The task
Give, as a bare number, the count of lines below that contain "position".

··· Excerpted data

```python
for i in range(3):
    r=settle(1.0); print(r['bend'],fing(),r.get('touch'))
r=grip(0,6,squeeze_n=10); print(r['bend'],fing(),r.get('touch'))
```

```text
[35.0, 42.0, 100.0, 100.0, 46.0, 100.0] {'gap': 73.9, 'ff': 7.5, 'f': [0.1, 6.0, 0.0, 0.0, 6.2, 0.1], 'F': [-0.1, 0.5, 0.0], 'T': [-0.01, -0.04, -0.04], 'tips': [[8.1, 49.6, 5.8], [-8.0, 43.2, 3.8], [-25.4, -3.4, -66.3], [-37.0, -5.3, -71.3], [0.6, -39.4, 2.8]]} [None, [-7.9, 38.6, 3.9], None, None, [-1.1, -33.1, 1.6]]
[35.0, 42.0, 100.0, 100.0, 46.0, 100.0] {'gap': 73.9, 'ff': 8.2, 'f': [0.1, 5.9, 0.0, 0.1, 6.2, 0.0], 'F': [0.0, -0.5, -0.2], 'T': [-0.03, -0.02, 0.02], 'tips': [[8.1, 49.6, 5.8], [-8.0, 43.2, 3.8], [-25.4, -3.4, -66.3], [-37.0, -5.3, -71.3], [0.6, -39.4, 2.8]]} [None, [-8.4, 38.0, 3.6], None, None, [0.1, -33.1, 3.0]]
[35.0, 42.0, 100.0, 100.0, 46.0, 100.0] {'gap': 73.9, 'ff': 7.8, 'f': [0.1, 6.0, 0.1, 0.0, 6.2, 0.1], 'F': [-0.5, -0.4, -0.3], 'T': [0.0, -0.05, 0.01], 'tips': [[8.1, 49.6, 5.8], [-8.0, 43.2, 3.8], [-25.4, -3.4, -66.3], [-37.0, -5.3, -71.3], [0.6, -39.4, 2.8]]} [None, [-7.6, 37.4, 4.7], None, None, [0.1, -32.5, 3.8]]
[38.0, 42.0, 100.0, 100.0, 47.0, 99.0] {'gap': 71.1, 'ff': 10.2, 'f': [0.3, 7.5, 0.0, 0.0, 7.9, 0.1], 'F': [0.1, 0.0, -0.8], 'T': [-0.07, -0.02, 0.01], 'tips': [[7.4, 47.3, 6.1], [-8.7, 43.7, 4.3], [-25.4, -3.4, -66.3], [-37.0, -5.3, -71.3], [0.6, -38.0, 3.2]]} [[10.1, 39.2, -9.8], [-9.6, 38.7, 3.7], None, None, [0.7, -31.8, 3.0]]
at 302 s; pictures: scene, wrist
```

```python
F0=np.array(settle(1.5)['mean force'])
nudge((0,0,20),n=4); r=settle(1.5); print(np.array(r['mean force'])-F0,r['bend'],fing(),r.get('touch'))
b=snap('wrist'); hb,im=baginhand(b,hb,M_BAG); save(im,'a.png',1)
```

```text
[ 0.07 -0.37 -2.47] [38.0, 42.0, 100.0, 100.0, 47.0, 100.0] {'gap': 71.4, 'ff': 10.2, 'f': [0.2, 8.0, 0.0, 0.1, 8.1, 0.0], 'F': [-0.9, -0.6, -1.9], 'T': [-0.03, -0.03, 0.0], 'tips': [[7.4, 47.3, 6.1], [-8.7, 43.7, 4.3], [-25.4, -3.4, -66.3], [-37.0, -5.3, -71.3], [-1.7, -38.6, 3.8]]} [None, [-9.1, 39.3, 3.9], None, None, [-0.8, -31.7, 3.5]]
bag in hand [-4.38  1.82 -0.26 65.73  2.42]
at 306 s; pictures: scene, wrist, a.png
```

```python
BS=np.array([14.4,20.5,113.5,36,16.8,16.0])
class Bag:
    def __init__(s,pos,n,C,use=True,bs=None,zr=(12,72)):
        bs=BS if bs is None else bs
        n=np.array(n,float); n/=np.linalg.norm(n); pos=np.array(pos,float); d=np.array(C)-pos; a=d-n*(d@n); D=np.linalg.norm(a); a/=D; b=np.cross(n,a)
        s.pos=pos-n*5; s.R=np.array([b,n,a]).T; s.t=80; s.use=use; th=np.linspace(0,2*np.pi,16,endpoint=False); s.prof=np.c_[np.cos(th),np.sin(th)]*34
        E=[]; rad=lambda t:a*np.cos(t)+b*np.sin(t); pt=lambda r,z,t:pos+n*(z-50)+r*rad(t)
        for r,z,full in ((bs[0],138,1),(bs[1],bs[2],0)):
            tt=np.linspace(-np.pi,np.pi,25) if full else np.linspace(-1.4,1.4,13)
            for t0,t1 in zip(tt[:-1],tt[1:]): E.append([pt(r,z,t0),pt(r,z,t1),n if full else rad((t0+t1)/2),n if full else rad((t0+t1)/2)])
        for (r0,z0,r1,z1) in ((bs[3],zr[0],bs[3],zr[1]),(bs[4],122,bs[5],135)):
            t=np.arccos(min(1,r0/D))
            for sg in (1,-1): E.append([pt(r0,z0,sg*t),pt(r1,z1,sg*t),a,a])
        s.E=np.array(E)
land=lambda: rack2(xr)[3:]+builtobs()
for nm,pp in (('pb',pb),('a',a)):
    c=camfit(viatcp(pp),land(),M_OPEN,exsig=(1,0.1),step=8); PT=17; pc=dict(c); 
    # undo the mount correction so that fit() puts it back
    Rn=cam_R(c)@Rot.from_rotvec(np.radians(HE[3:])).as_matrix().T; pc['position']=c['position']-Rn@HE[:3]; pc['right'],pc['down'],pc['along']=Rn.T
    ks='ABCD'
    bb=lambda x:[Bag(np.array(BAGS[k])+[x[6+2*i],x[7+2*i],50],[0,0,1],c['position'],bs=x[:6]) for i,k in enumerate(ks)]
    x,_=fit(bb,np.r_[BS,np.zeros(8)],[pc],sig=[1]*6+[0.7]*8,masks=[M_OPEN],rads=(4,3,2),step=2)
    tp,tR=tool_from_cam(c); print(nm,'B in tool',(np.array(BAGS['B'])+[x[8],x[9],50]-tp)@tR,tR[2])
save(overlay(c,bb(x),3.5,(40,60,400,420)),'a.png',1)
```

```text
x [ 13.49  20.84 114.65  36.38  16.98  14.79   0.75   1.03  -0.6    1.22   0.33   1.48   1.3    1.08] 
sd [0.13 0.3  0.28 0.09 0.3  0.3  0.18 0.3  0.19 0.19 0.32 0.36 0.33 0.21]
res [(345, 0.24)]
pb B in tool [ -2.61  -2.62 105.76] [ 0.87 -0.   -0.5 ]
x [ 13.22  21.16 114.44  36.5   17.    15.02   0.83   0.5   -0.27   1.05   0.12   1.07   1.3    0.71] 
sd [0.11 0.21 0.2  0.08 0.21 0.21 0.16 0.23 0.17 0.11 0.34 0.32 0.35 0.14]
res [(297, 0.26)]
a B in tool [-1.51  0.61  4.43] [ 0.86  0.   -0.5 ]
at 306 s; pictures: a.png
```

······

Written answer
2